Tax implications for residential Airbnb hosts

There has been a significant increase in Airbnb rentals since it officially commenced in Australia during November 2012. Airbnb is an online platform (website/App) which lets people rent out all or part of their properties to guests.

The Australian Taxation Office (ATO) will be data-matching information and has sophisticated detection models to identify individuals who have provided accommodation services through online platforms.

The ATO will be reviewing the accommodation sharing economy to ensure individuals are correctly declaring income and claiming accurate deductible expenses in their personal income tax returns for the period 1 July 2016 to 30 June 2020.

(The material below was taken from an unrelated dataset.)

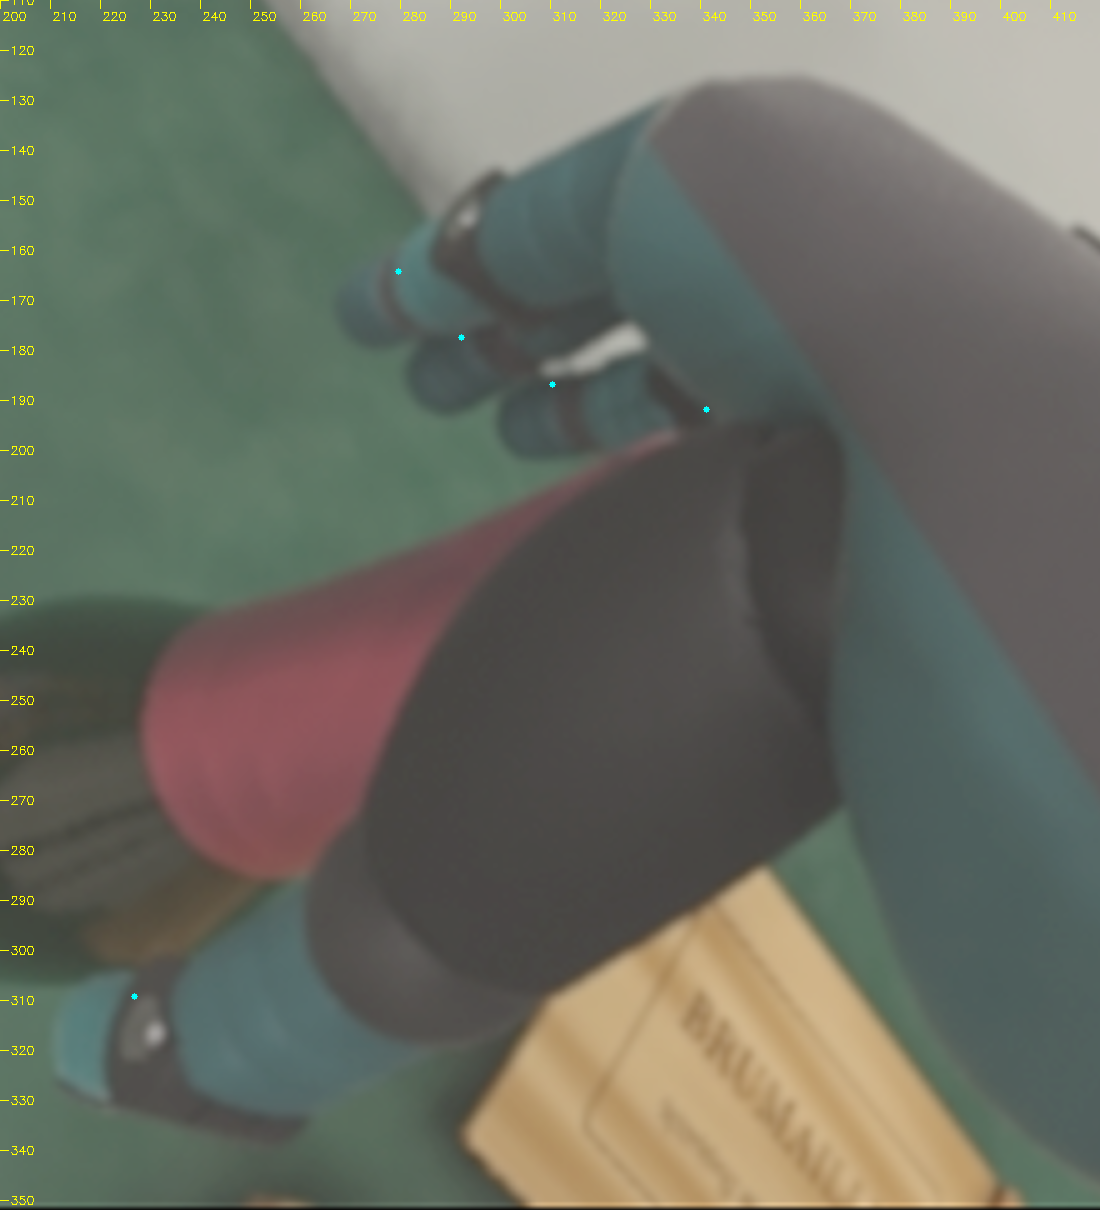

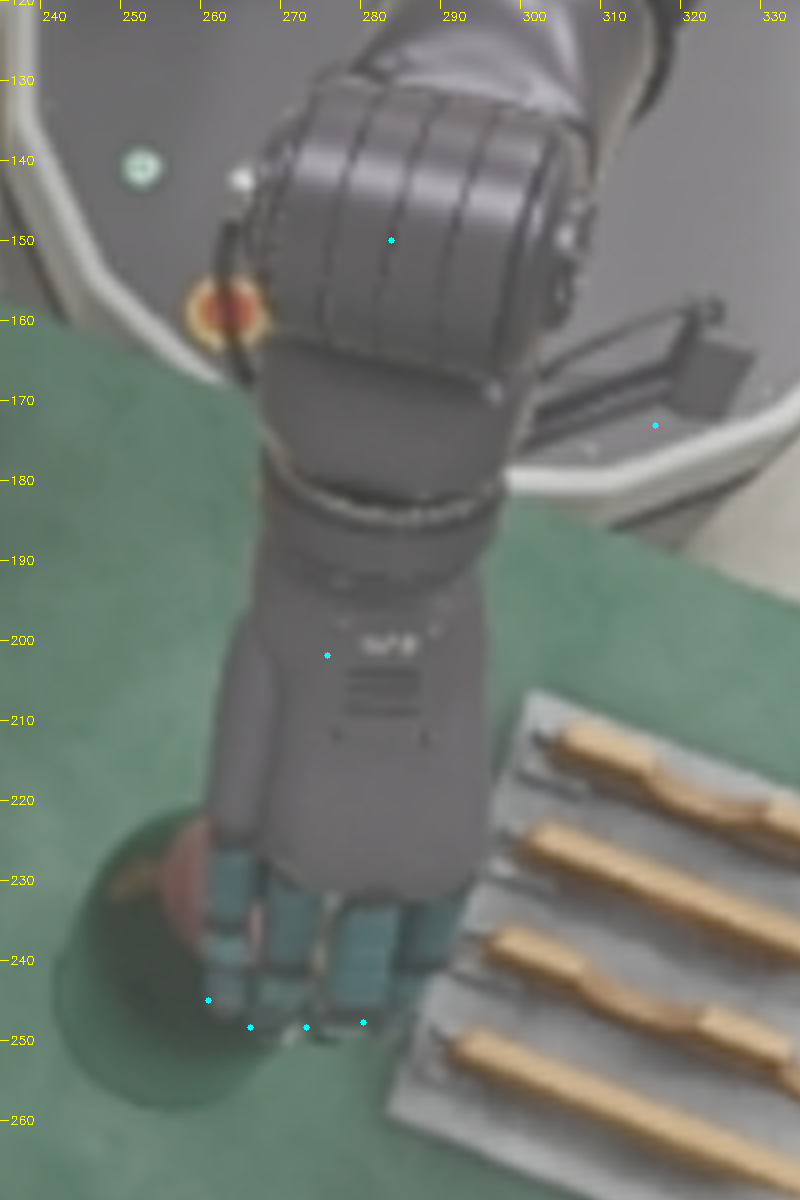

Therefore, you need to consider the following points when you advertise all or part of your residential house or unit through a sharing economy website/App like Airbnb or similar:

  • keep records of all income earned and declare it in your income tax return
  • keep records of expenses you may be able to claim as deductions
  • don’t need to pay GST on amounts of residential rent you earn.

However, there are different income tax and GST obligations if you are carrying on an enterprise renting out commercial residential premises.

Income tax implications

When you rent out all or part of your residential house or unit, the payments you receive are assessable income and:

  • you must declare the income in your tax return
  • you can claim deductions for associated expenses (you may need to be apportion the expenses for the number of days and the area of the property that was rented out etc.)

Capital Gains Tax (CGT)

When you sell your main residence, the profit it is usually exempt from CGT.

However, if you have used part of the property for income earning activities such as renting it out on Airbnb, you may not be eligible for the full CGT exemption on a main residence depending on your circumstances.

Goods and Services Tax (GST)

GST does not apply to residential rents, so you will not be liable for GST on the rent you charge and can’t claim GST credits for associated costs (even if your turnover exceeds the GST threshold of $75,000).

However, GST applies to the provision of accommodation such as a hotel room, serviced apartment, a bed and breakfast and commercial spaces like office spaces or function rooms.